In the new study, members of the research team conducted on-site surveys of rock gardens and their features over a five-year period. Using this data, they then trained a series of machine learning models using satellite imagery tuned to newly available shortwave infrared spectra to detect the gardens; These spectra highlight not only rocks but also areas with high soil moisture and nitrogen, key features of gardens. .
The researchers concluded that the rock gardens covered only 188 acres (less than half a percent of the island). They say they may have missed some minor points, but not enough to make a difference. Making a series of assumptions, they say that if the diet were based entirely on sweet potatoes, these gardens could support about 2,000 people. However, based on isotopes found in bones, teeth, and other evidence, humans in the past probably obtained 35% to 45% of their diet from marine sources and small amounts from other less nutritious crops such as bananas, taro, and sugar cane. . Taking these resources into account, the population would increase to approximately 3,000, the number observed at the time of European contact.
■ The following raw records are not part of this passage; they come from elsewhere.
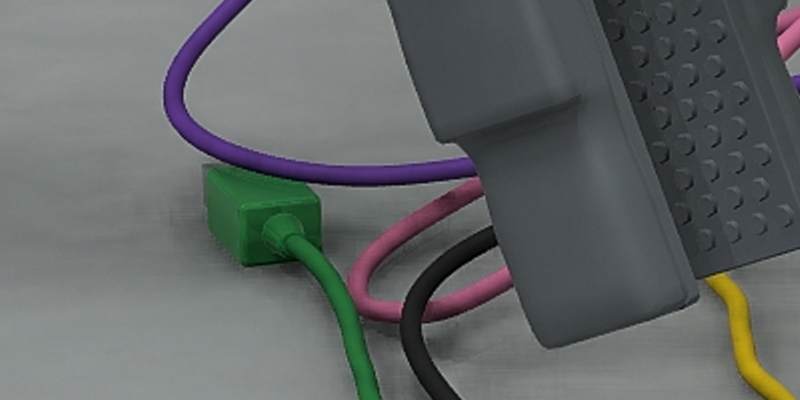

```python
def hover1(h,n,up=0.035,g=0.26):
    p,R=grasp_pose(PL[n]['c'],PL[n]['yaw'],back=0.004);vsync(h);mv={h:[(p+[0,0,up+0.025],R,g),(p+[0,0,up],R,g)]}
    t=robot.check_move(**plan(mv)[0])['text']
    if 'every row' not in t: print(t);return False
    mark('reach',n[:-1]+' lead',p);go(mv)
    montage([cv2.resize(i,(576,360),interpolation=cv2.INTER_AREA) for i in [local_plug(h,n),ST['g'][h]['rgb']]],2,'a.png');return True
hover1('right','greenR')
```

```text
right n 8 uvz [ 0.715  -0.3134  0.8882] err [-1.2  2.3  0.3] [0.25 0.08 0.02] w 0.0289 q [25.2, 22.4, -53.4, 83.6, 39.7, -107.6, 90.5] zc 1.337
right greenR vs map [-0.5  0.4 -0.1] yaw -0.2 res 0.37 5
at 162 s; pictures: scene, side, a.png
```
Modern perspectives and ongoing research
“Natural rocks, which were once thought of as rock gardens, are everywhere. Shortwave imaging reveals a different picture,” Davis said.
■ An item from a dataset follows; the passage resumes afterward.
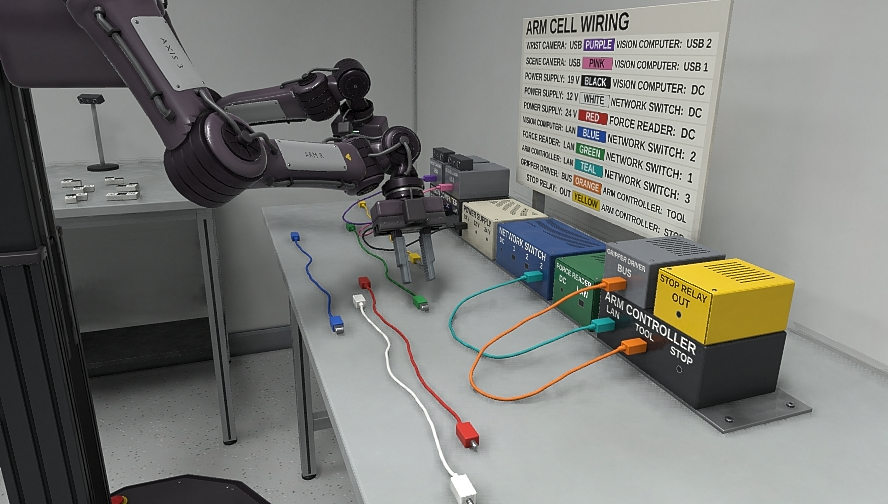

The idea of population booms and busts “still permeates the public consciousness” in fields such as ecology, but archaeologists have quietly abandoned the idea, said Carl Lipo, an archaeologist at Binghamton University and a co-author of the study. He said the collection of evidence based on radiocarbon dating of artifacts and human remains did not support the idea of a large population. “The way people live must be incredibly labour-intensive,” he said. “Imagine sitting around breaking rocks all day.”
Current situation and agricultural practices on Easter Island
Now the island has a population of almost 8,000 (plus about 100,000 tourists per year). Most produce is now imported, but some residents still grow sweet potatoes in ancient gardens; This practice is a practice that has become widespread during the 2020-2021 quarantine period due to the Covid epidemic, when imports were restricted. Some also turned to mainland techniques of farming, plowing and using artificial fertilizers. But Lipo said this is unlikely to be sustainable as it would further deplete the thin soil cover.
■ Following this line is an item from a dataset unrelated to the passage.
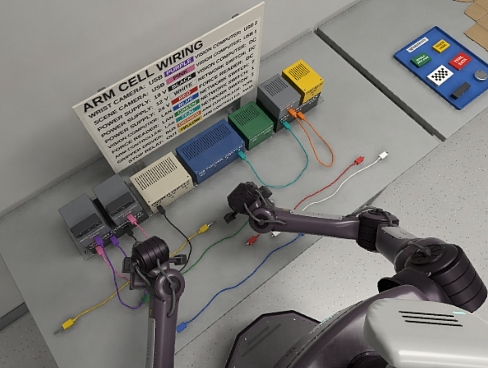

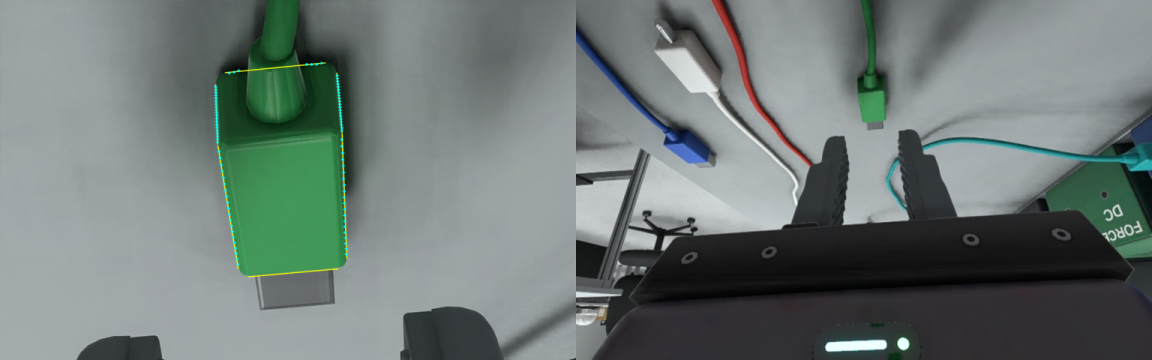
Seth Quintus, an anthropologist at the University of Hawaii who was not involved in the research, said he saw the island as “a good example of human behavioral adaptation in a dynamic environment.” The new study and others like it “offer an opportunity to better document the nature and scope of adaptation strategies,” he said. “Surviving the drier subtropics on Rapa Nui, which is more isolated and geologically older, was a real challenge.”